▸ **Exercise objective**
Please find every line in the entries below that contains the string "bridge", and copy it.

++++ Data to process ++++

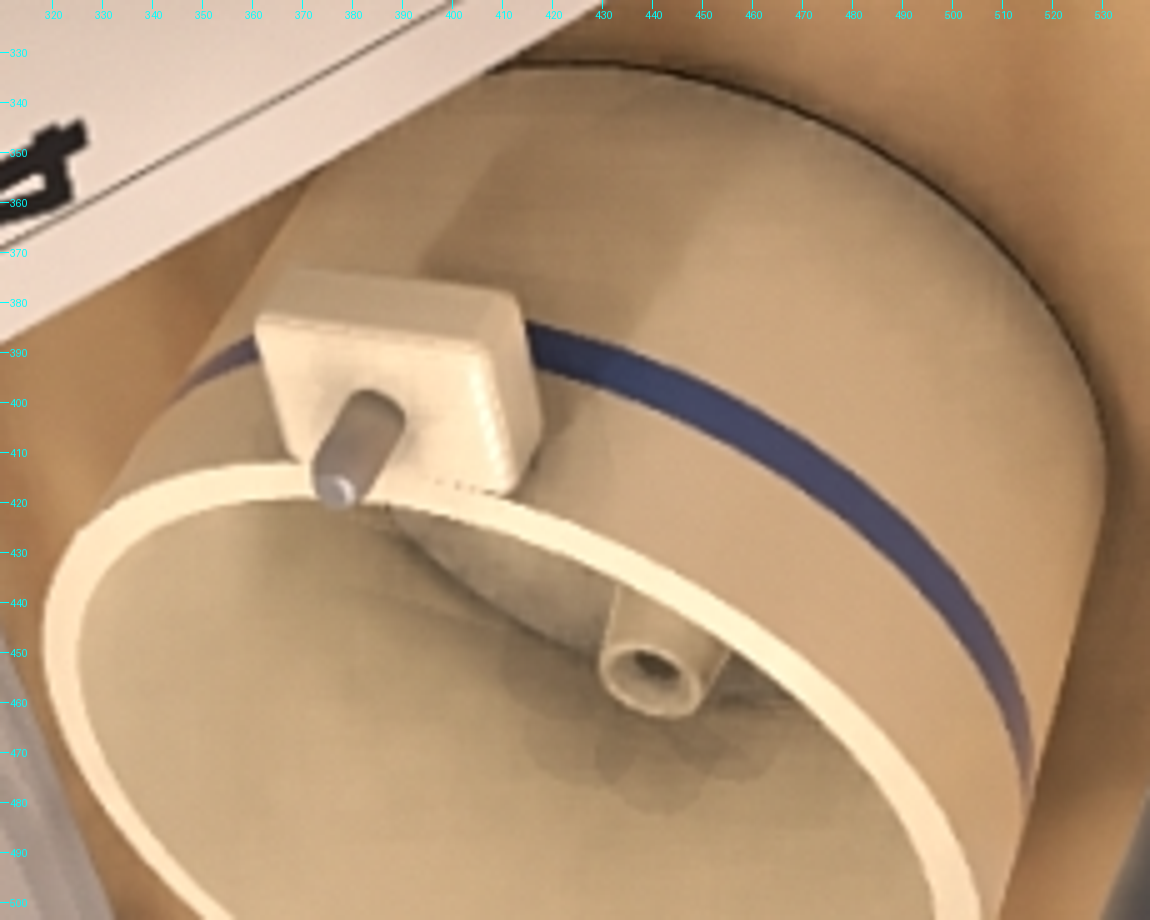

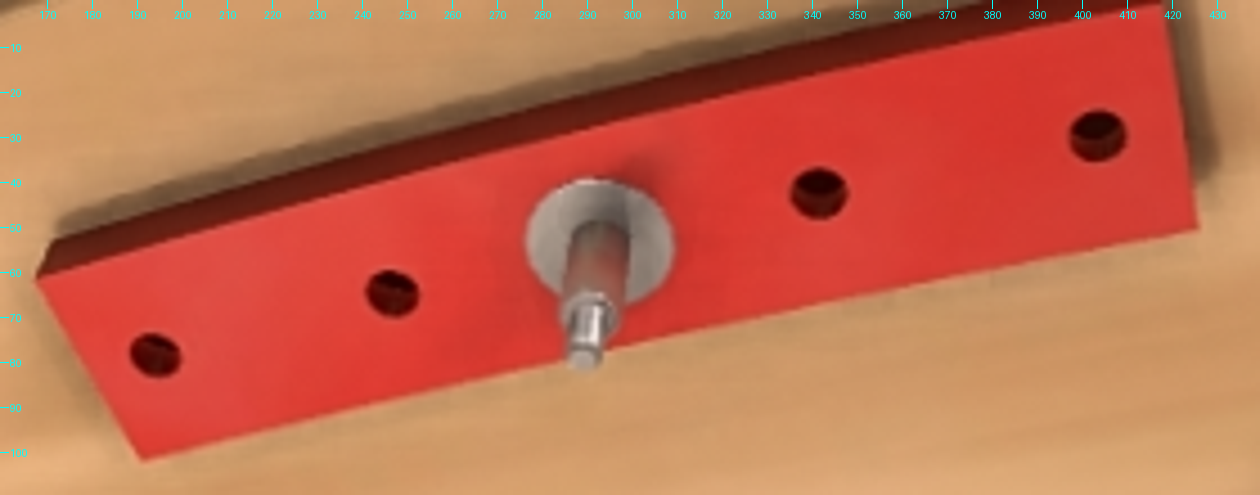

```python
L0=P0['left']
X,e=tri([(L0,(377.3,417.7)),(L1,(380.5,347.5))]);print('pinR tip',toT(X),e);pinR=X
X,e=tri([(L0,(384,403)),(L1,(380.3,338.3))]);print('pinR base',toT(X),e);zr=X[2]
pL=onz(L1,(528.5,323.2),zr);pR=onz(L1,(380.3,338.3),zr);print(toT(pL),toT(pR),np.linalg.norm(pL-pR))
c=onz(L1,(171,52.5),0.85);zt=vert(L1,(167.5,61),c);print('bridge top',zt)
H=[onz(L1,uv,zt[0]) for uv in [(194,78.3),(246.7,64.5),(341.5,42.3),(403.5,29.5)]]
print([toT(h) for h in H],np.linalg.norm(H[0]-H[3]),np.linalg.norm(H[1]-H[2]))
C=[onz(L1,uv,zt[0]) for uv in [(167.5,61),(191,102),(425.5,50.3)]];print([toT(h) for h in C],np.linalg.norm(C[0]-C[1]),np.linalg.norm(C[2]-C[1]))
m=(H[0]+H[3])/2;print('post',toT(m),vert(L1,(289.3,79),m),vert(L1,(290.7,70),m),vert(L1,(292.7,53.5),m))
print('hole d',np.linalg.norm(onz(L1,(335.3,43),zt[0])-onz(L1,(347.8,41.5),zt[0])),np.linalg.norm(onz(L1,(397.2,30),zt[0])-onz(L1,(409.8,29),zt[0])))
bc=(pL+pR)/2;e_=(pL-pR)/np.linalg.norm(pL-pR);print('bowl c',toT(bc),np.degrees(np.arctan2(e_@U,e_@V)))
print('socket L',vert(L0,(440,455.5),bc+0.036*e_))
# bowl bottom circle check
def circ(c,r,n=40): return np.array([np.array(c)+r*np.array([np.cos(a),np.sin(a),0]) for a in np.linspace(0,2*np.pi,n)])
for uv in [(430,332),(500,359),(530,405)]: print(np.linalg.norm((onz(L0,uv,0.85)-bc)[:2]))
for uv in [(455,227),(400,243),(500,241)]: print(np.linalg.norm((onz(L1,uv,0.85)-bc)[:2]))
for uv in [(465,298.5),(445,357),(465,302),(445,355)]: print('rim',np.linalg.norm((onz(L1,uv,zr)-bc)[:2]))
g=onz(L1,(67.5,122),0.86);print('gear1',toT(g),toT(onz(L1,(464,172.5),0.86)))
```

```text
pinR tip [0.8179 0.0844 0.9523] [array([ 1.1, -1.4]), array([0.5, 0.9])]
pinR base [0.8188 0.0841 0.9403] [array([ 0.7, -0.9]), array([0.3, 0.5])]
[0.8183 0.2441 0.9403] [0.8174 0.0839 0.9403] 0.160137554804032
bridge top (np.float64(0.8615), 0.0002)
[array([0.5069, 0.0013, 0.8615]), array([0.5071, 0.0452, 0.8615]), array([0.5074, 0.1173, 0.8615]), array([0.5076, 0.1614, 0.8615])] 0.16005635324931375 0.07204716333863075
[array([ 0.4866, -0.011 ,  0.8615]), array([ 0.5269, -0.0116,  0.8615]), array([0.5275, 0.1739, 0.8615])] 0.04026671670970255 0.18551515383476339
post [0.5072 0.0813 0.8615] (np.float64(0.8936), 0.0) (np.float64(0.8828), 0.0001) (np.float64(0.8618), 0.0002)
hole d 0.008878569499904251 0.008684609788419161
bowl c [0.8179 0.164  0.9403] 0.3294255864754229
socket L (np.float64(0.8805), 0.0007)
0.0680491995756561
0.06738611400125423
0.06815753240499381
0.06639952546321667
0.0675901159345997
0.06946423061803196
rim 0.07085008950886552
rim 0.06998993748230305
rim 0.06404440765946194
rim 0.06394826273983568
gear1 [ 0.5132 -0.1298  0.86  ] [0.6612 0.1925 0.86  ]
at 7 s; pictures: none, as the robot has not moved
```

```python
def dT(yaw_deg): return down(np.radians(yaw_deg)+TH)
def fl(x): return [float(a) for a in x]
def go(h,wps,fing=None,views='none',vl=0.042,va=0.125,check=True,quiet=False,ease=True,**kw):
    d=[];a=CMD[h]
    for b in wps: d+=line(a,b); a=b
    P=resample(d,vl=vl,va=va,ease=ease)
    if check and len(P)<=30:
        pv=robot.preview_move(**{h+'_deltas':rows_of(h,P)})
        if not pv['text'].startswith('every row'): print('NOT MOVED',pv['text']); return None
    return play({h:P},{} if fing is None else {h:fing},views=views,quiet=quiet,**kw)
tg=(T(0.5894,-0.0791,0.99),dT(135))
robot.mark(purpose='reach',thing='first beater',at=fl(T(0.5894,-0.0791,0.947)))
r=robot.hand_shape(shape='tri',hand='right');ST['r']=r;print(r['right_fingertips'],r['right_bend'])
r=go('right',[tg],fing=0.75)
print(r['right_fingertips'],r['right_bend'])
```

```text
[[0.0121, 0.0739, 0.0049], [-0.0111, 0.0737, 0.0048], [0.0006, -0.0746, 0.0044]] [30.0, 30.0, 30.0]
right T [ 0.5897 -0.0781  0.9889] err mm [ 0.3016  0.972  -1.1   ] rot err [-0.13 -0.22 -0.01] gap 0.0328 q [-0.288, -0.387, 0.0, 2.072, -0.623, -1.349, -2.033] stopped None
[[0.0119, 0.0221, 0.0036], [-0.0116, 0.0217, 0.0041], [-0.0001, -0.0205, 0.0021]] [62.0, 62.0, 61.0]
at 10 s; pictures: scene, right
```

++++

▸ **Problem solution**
c=onz(L1,(171,52.5),0.85);zt=vert(L1,(167.5,61),c);print('bridge top',zt)
bridge top (np.float64(0.8615), 0.0002)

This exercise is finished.